- Born: 8 January 1919 Munich
- Died: 30 January 2010 (aged 91)
- Occupation: casting agent

= Erna Baumbauer =

German casting agent (1919–2010)

Erna Baumbauer (8 January 1919 – 30 January 2010) was a German casting agent. She has been called the "grand dame of German casting agents" by The Hollywood Reporter for her long career in the German film industry, which spanned decades. She was nicknamed "the Queen of Bavaria" by one of her clients, actor Ulrich Mühe.

== Life ==
Bambauer was born in Munich in 1919, and stood 5'1" tall during her life. She began her career by working as a bookdealer and journalist. She founded her eponymous Munich-based talent agency, Erna Baunbauer Management, following the end of World War II, where she worked until her death in 2010. The Hollywood Reporter described her as knowing everyone with the German film industry. In one instance, film director Florian Henckel von Donnersmarck sent Baumbauer a script for his 2006 film, The Lives of Others, for her to cast directly. Baumbauer directly chose three actors from her agency to become the male leads for the film - Ulrich Muehe, Sebastian Koch und Ulrich Tukur.

Bambauer's client included Sebastian Koch, Maximilian Schell, Katja Riemann, Susanne Lothar and Bruno Ganz.

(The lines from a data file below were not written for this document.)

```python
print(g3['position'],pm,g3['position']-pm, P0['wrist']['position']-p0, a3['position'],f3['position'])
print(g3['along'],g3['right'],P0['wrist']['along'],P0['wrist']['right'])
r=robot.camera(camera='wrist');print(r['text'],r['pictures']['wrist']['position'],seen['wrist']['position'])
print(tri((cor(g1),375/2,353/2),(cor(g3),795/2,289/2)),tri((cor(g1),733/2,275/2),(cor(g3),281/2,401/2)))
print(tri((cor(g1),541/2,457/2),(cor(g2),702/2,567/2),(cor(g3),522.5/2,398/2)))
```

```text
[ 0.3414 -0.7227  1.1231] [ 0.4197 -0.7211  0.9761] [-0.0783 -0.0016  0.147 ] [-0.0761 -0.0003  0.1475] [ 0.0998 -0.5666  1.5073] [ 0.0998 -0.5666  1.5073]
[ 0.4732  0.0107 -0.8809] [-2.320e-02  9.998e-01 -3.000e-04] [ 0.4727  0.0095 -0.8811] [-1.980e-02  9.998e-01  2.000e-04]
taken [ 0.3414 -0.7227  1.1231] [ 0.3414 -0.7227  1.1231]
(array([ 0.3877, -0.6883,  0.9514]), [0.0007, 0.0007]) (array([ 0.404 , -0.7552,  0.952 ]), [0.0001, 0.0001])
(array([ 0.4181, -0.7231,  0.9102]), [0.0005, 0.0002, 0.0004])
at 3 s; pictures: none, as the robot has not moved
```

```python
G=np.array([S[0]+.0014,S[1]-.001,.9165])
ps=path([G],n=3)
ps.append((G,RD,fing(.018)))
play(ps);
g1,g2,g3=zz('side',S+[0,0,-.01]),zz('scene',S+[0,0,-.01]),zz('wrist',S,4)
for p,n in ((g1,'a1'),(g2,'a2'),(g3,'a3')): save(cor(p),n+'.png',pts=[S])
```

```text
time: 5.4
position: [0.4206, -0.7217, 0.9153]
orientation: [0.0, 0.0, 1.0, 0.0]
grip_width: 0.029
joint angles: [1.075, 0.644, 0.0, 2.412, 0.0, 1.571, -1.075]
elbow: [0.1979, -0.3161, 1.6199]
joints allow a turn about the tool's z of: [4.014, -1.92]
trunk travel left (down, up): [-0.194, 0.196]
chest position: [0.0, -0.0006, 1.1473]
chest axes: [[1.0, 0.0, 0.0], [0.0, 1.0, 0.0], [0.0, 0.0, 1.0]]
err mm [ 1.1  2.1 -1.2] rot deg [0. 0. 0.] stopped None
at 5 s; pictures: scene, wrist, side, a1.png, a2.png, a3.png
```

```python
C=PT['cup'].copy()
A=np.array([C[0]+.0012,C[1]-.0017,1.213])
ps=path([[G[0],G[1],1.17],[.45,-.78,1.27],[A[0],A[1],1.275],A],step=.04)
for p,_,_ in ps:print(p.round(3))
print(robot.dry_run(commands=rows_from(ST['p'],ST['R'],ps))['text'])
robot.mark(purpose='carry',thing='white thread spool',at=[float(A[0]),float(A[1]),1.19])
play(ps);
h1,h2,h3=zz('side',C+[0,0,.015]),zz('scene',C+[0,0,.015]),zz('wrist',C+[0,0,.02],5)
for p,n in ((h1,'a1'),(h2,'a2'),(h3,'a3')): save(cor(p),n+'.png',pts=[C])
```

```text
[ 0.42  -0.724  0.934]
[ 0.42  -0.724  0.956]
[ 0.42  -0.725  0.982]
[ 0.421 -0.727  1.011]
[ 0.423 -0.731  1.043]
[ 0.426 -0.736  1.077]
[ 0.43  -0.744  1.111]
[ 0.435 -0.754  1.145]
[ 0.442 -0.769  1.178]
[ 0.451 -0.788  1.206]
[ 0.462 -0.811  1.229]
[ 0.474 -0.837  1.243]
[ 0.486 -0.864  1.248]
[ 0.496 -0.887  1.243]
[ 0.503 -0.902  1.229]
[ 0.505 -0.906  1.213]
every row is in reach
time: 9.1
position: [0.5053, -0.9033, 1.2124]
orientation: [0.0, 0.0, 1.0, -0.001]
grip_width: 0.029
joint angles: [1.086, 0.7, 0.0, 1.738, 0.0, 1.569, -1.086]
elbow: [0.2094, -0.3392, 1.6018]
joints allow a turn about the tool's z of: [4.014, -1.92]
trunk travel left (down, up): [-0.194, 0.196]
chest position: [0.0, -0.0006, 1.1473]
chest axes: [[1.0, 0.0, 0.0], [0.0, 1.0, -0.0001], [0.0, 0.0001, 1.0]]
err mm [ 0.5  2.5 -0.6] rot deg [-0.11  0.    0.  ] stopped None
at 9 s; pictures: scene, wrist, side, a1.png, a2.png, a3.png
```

The German Film Academy awarded Baumbauer the lifetime achievement award in 2006. This marked the first time in the academy's history that a woman who was not a film director or actress by profession had received the honor.

==Death==
Erna Baumbauer died on 31 January 2010, aged 91. She was survived by her daughter, Patricia, a talent agent, her granddaughters, Antonia and Francesca, and son, Frank Baumbauer, a theater director.